Penemuan ini merupakan bukti konsep brankas kayu, kata para ilmuwan. Meskipun kehidupan tumbuhan dapat menyerap karbon di atmosfer – melepaskan miliaran ton karbon dioksida setiap tahun – sebagian besar dengan cepat dikembalikan ke atmosfer ketika tanaman membusuk atau terbakar. Para penulis percaya bahwa penguburan pohon dalam skala besar dapat mengubah hal tersebut – berpotensi mengimbangi hampir sepertiga emisi bahan bakar fosil tahunan kita.

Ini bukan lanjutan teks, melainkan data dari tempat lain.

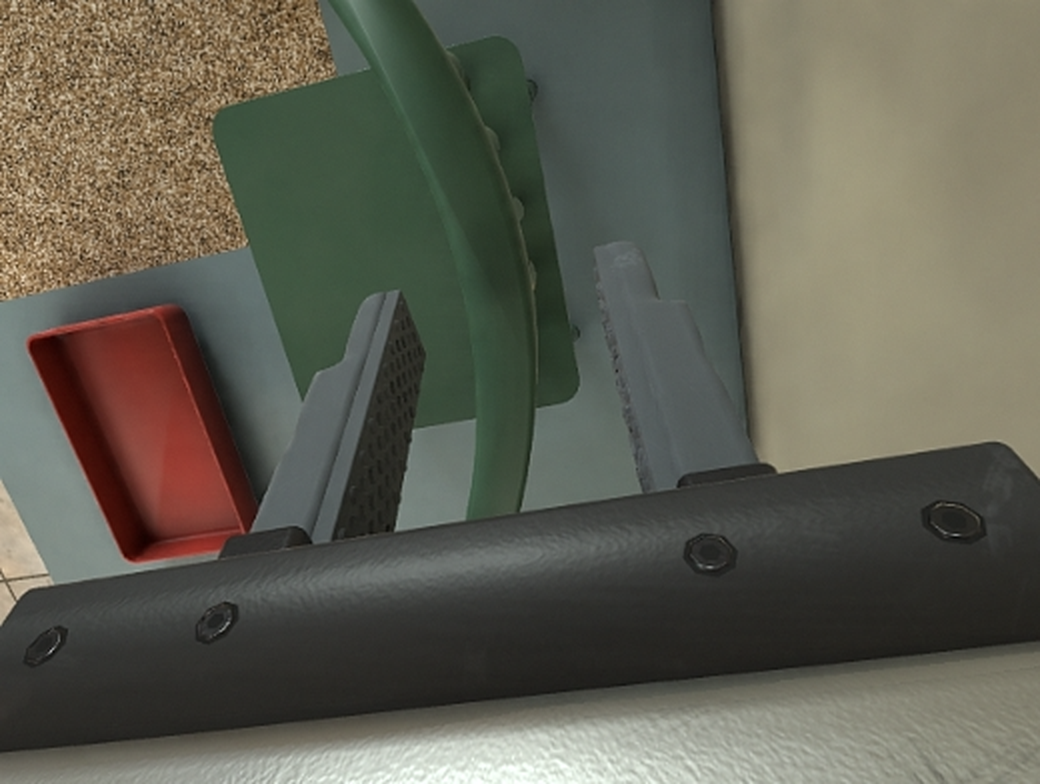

Mereka berpendapat bahwa limbah kayu dari pepohonan perkotaan dan hutan yang dikelola dapat dialihkan ke gudang kayu dengan relatif mudah dan hemat biaya. Tanah liat tersebar luas, kata Zeng, dan lokasi tersebut dapat digunakan kembali untuk pertanian atau pertanian tenaga surya setelah kayunya ditanam.
Zeng telah menyelesaikan beberapa proyek percontohan melalui perusahaannya Penguncian Karbon. Perusahaan lain juga memanfaatkan teknologi ini — sebuah perusahaan yang sebagian didanai oleh Bill Gates adalah penanaman kayu di gurun Nevada. Dan peneliti telah menyarankan menanam tanaman yang tumbuh cepat seperti rumput untuk menyerap karbon juga.